Is this how the north really sees the south? Of course not: advertising deals in caricatures. But what the campaign has presumably divined, and hopes to feed from, is a gathering popular resentment at southern power. North and south may always have enjoyed a theatrical rivalry, neatly encapsulated in what the Australian writer Donald Horne called the Northern and Southern Metaphors (among other things, the north is "pragmatic, empirical, calculating, Puritan" and the south "divinely lucky, Anglican, frivolous"). For the north, the south has always had its attractions. "There grows in the North Country a certain kind of youth of whom it may be said that he is born to be a Londoner," Arnold Bennett wrote in 1898, and the same held true in the 60s when Billy Liar nearly left Yorkshire for the uncertain prospects of scriptwriting in London (very soon, he would have needed to travel no further than Salford). But even in the 1960s, those who stayed behind could feel themselves part of a society that wasn't beholden to the south. They could even feel that their industry propped up the south.

"Your jobs or their lawns?' speaks to a different mood, of a helplessness and discontent that has still to find a political voice. There is no regional party – perhaps the north is too amorphous for one, or perhaps that's what Labour, much against its triangulating will, is becoming.

Northern England lacks a political champion. In London, I often get into a train for Scotland.
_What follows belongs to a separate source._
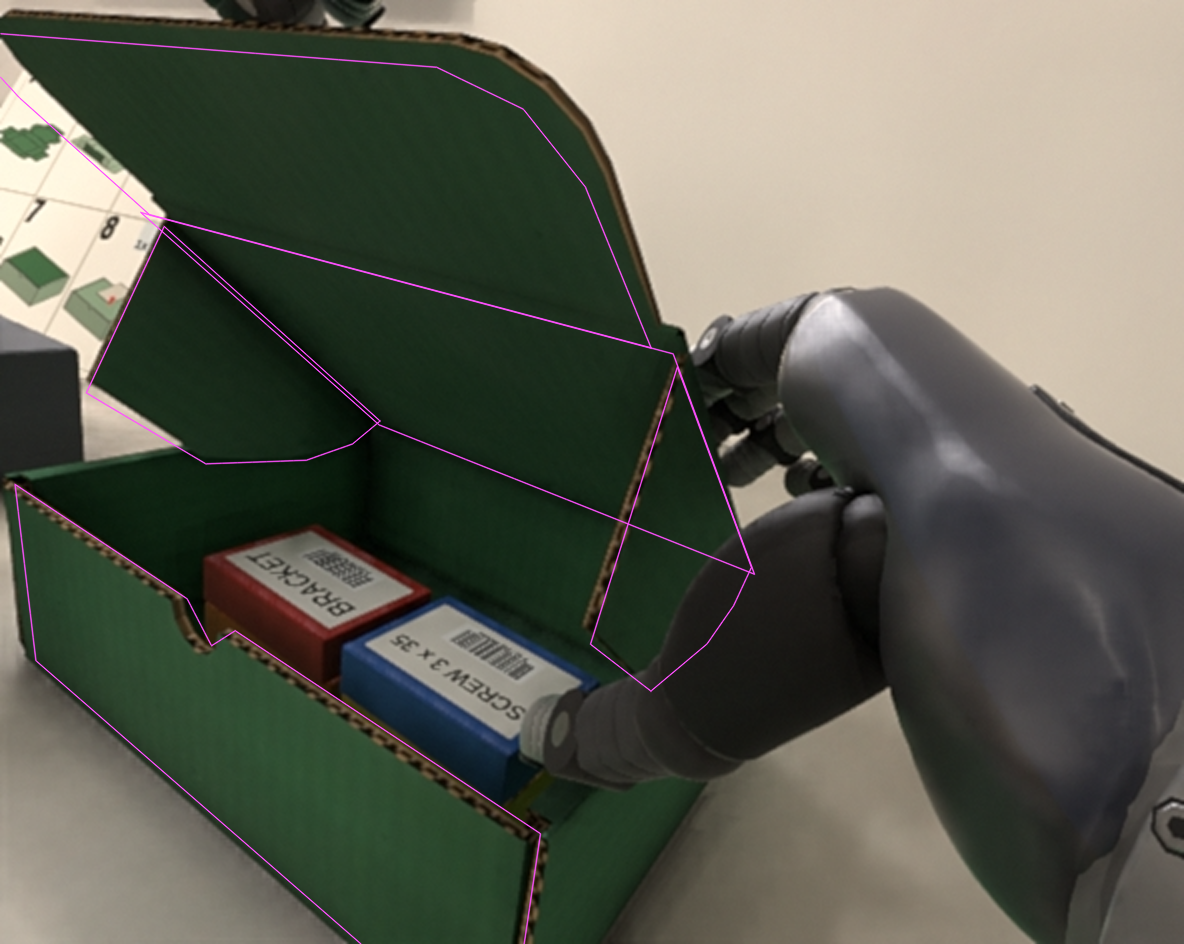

You leave a prosperous metropolis and cross David Cameron's England until Rugby. At Carlisle, people are still paying student fees, and for their false teeth.

Before Lockerbie, both are free. You are now in the country with the leader known by local satirists as El Presidente Salmondo. Between Rugby and Carlisle is the country known as "the North", a tract of worried England with no distinguished political leadership, bookended by the heartlands of Britain's two most skilful operators and optimists. El Presidente Pickles? The thought in itself shows how desperate the need.

1 comment:

  1. I have often thought that the wealth of London and the south east was built on the coal mines, mills, and steelworks of the north. The wealth was sucked back to London where most of it stuck. They were happy for those 'up north' to do all the donkey work to make their profits. However, as soon as the mills, the mines, and the steelworks closed we were of no further interest to the moneymen in the city and were cast adrift both politically and socially. When Tony Blair was elected in 1997 and filled his cabinet with MPs from the north and north-east (we all know who they were) I thought we might have a chance of a few crusts being thrown in our direction. In thirteen years what did a LABOUR government do for its natural supporters? ABSOLUTELY NOTHING. Where are our northern politicians with talent, courage, and leadership?